Hal tersebut disampaikan langsung oleh Menteri Koordinator PM, Muhaimin Iskandar atau akrab disapa Cak Imin, usai menghadiri acara International Conference on The Transformation of Pesantren di Tanah Abang, Jakarta, Selasa malam (24/6).
“Banyak pesantren tidak resmi, dan terbanyak berada di Jawa Barat. Kami akan segera melakukan penertiban,” ujar Cak Imin.
Menurutnya, sejumlah pesantren ilegal tersebut kerap menciptakan praktik-praktik yang tidak sesuai dengan nilai-nilai pendidikan, bahkan berdampak negatif terhadap citra sekitar 39 ribu pesantren resmi yang saat ini terdaftar di Indonesia.
Tim khusus ini akan fokus terhadap lembaga yang menjalankan praktik pengelolaan secara eksploitatif atau menyimpang. Cak Imin menegaskan, langkah ini tidak hanya untuk penindakan, tetapi juga bagian dari upaya penyadaran.
“Kami akan turun langsung, melakukan razia dan pembinaan agar tidak terjadi lagi penyelewengan. Pesantren yang tidak tertib, akan kami tertibkan,” tegasnya.
Selain upaya dari pemerintah pusat, ia juga mengajak kementerian terkait, pemerintah daerah, dan aparat penegak hukum untuk berperan aktif dalam menindak serta mencegah keberadaan pesantren ilegal yang merugikan masyarakat.

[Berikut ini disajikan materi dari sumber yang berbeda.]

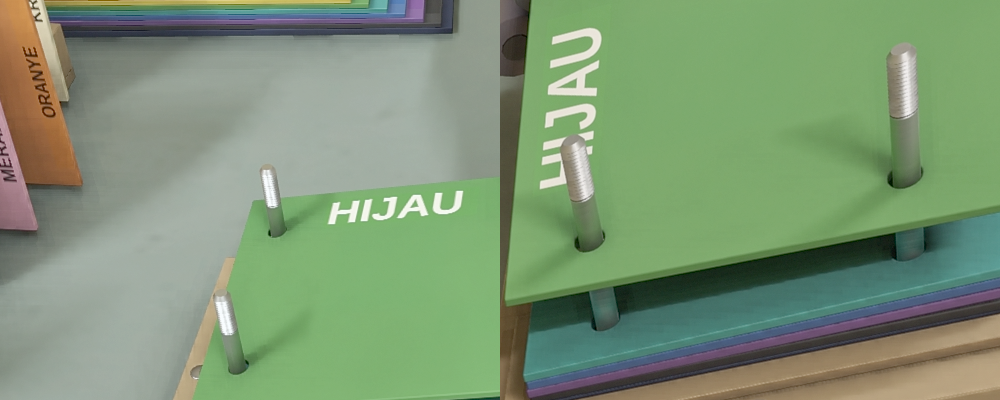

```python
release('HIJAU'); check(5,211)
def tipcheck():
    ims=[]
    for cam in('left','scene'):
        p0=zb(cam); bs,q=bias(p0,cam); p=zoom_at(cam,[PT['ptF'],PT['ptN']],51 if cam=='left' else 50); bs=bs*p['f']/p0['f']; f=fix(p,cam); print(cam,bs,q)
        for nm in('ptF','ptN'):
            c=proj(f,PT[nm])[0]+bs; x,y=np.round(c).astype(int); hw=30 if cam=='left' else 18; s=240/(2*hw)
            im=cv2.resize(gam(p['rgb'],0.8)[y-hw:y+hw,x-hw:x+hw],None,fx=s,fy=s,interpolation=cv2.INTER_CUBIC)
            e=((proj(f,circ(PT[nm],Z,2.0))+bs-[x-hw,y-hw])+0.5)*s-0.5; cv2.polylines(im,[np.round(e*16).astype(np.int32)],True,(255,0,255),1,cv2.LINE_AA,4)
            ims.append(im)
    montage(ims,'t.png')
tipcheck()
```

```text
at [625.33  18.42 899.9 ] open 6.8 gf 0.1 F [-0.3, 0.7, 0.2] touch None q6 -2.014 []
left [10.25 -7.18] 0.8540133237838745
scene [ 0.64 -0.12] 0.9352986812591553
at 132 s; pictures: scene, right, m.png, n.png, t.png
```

“Kami berharap Kementerian Agama dan pemerintah daerah, dengan dukungan aparat, bisa melakukan registrasi ulang dan evaluasi terhadap pesantren-pesantren yang menyalahgunakan nama pesantren demi kepentingan pribadi,” ujar Cak Imin.
Langkah ini diharapkan dapat memperkuat sistem pendidikan pesantren yang otentik, terpercaya, dan sejalan dengan prinsip pemberdayaan masyarakat yang adil dan berkelanjutan.